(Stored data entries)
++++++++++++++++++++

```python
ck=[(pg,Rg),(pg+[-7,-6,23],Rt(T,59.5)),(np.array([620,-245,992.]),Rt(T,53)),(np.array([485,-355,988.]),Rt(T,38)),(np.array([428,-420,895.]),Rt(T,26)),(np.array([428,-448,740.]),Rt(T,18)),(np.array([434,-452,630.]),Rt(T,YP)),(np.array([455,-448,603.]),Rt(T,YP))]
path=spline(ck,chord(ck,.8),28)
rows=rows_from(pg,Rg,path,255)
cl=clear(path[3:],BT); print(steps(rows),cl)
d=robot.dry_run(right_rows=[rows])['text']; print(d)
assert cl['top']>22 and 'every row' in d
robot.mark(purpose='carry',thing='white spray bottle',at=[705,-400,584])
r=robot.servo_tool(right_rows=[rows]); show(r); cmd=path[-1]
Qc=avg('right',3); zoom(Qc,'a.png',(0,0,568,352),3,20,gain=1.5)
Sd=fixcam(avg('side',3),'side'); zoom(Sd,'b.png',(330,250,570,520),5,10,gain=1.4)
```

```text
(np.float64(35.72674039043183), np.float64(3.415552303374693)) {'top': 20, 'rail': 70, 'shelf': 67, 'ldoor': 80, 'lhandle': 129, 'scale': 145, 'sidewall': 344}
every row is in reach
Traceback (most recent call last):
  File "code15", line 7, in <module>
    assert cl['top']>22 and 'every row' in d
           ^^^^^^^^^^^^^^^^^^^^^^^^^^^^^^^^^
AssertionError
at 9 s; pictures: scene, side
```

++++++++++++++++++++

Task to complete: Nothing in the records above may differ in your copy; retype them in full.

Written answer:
```python
ck=[(pg,Rg),(pg+[-7,-6,23],Rt(T,59.5)),(np.array([620,-245,992.]),Rt(T,53)),(np.array([485,-355,988.]),Rt(T,38)),(np.array([428,-420,895.]),Rt(T,26)),(np.array([428,-448,740.]),Rt(T,18)),(np.array([434,-452,630.]),Rt(T,YP)),(np.array([455,-448,603.]),Rt(T,YP))]
path=spline(ck,chord(ck,.8),28)
rows=rows_from(pg,Rg,path,255)
cl=clear(path[3:],BT); print(steps(rows),cl)
d=robot.dry_run(right_rows=[rows])['text']; print(d)
assert cl['top']>22 and 'every row' in d
robot.mark(purpose='carry',thing='white spray bottle',at=[705,-400,584])
r=robot.servo_tool(right_rows=[rows]); show(r); cmd=path[-1]
Qc=avg('right',3); zoom(Qc,'a.png',(0,0,568,352),3,20,gain=1.5)
Sd=fixcam(avg('side',3),'side'); zoom(Sd,'b.png',(330,250,570,520),5,10,gain=1.4)
```

```text
(np.float64(35.72674039043183), np.float64(3.415552303374693)) {'top': 20, 'rail': 70, 'shelf': 67, 'ldoor': 80, 'lhandle': 129, 'scale': 145, 'sidewall': 344}
every row is in reach
Traceback (most recent call last):
  File "code15", line 7, in <module>
    assert cl['top']>22 and 'every row' in d
           ^^^^^^^^^^^^^^^^^^^^^^^^^^^^^^^^^
AssertionError
at 9 s; pictures: scene, side
```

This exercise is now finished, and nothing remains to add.